E todos os atores, incluindo a Trine Dyrholm, fizeram parte do processo de ensaio antes da filmagem dos mesmos. Eu queria que os atores se sentissem salvos e bem tratados quando filmássemos as cenas. Em muitos aspetos comecei a tratar essas cenas como se fosse filmar um acidente de carro muito desafiador tecnicamente – onde a segurança individual de cada ator e membro da equipa é fundamental.
Como foi trabalhar em “Borgen”?
Eu gostava muito de trabalhar em “Borgen”. E tenho trabalhado com o Adam Price (criador de “Borgen”) na série “Ride Upon the Storm” desde então. Gosto de trabalhar com grandes grupos de atores – essa é uma das regalias de fazer televisão.
De que forma sente que evoluiu como realizador desde a sua primeira longa-metragem “Long Story Short” até “Rainha de Copas”?
Boa pergunta. Os acontecimentos na minha vida privada mudaram-me muito desde “Long Story Short”. Mas em muitos aspetos, sinto-me a mesma. Penso que sou uma realizadora bastante versátil. Não tenho faço apenas um género. Tento sempre encontrar o género que melhor se adequa a um determinado tema ou temas que quero explorar. Em “Long Story Short” o género era a comédia, com laivos de drama. E em “Rainha de Copas” era puro drama, que eu sentia que se encaixava melhor na história.
Qual foi a sua reação ao ver o seu filme ser aclamado globalmente e apresentado pelo seu país como candidato aos Óscares?
Tem sido uma viagem tão emocionante com este filme. E sinto-me muito abençoada e privilegiada por poder partilhar o meu trabalho com um público mundial. Penso que atingimos um ponto sensível com este filme – fizemo-lo no momento certo. E sempre me mantive fiel à minha visão. Nunca me senti obrigada a censurar as minhas ambições artísticas e por isso estou muito orgulhosa – e acima de tudo grata pela atenção que esta história tem recebido.
Existe algum “ator/atriz de sonho” que gostasse de dirigir? E uma história que sempre quis retratar no grande ecrã?
Eu adoraria trabalhar com a Meryl Streep. E há demasiadas histórias para citar apenas uma. Mas estou eternamente interessada em contar histórias sobre a condição humana e em explorar personagens femininas complexas.

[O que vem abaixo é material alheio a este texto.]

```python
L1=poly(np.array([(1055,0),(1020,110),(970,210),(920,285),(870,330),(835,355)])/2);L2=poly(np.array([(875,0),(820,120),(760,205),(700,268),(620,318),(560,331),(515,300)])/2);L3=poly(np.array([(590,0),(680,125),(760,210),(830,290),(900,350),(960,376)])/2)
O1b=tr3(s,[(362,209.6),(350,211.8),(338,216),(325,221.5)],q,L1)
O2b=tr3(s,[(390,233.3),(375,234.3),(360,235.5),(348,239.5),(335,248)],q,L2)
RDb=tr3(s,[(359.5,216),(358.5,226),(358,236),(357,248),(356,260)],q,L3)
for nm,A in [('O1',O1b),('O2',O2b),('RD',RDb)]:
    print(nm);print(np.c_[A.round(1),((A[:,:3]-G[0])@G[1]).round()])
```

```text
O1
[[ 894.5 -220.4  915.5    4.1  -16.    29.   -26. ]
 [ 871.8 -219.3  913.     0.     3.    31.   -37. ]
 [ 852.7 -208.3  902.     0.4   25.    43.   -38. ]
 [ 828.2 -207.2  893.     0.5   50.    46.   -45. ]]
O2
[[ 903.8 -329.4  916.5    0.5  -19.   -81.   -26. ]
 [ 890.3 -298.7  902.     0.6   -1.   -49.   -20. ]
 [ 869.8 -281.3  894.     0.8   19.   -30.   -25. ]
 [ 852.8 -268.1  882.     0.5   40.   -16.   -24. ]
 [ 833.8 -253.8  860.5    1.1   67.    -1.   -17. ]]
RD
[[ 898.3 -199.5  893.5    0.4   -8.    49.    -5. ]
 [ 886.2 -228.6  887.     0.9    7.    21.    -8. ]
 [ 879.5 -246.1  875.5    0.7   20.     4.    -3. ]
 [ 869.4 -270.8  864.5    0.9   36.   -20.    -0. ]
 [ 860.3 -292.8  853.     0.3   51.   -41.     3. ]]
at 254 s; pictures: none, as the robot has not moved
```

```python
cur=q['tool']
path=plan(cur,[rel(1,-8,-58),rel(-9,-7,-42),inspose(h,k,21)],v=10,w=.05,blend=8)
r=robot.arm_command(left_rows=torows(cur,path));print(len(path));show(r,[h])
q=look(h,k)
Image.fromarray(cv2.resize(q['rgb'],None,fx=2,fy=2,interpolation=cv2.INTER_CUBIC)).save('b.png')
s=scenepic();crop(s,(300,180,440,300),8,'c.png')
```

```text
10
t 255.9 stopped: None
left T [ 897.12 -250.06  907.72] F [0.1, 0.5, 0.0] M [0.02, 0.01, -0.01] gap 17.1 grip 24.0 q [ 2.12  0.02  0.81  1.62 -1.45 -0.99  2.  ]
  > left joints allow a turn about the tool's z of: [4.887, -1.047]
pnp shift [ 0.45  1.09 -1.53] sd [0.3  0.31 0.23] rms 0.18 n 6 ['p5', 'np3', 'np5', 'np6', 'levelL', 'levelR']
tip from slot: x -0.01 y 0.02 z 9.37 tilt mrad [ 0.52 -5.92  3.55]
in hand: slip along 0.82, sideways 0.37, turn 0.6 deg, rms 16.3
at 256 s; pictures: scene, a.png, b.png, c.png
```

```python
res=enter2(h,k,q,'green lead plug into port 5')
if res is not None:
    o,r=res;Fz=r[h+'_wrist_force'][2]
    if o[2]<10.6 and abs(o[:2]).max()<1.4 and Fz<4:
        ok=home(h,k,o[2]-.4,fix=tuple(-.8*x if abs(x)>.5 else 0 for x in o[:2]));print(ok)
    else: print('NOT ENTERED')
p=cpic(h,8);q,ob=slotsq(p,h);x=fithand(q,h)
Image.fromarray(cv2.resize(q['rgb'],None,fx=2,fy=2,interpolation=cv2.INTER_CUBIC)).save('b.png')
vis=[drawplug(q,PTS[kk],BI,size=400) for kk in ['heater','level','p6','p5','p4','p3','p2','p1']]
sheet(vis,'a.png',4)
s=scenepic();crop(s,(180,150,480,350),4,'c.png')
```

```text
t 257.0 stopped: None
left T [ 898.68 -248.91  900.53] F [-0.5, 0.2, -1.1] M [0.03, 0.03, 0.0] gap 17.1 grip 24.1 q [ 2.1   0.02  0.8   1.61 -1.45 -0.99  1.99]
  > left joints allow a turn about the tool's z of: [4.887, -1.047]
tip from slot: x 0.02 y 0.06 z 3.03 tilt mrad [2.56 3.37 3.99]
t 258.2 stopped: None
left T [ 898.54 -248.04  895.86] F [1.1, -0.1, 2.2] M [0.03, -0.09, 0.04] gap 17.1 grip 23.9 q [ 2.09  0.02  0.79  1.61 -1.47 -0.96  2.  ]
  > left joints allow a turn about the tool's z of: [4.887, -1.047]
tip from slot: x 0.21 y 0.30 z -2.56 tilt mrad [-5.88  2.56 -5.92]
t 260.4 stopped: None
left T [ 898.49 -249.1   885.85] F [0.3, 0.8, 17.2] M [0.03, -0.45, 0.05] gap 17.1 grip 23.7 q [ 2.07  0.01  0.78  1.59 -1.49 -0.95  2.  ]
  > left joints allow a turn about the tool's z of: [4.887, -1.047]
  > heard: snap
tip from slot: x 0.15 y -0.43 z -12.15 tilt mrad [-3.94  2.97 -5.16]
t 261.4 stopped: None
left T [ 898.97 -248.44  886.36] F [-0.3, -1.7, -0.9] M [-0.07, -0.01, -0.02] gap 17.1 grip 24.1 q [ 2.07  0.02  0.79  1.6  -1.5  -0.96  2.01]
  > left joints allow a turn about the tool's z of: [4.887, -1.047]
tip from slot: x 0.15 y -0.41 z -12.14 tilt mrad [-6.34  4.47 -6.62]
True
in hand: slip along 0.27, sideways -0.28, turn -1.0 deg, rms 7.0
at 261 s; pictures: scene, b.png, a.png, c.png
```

Já está a desenvolver um próximo projecto? Foi de alguma forma afectado pela atual pandemia?
Estou a trabalhar num filme chamado “Lioness” sobre a autora Karen Blixen e a sua vida no Quénia entre 1913 e 1931. A ideia de fazer um filme sobre ela não me ocorreu durante a pandemia, começou muito antes, mas penso que a maioria dos cineastas está a refletir sobre que histórias devemos contar no futuro, agora que carregamos nos ombros uma crise global. Que histórias são necessárias neste momento? Que rumo está a tomar o mundo?
“Rainha de Copas” será exibido no Cinema Ideal em Lisboa a 14 de Junho às 21h30. O filme já está disponível em streaming via Filmin e nos videoclubes.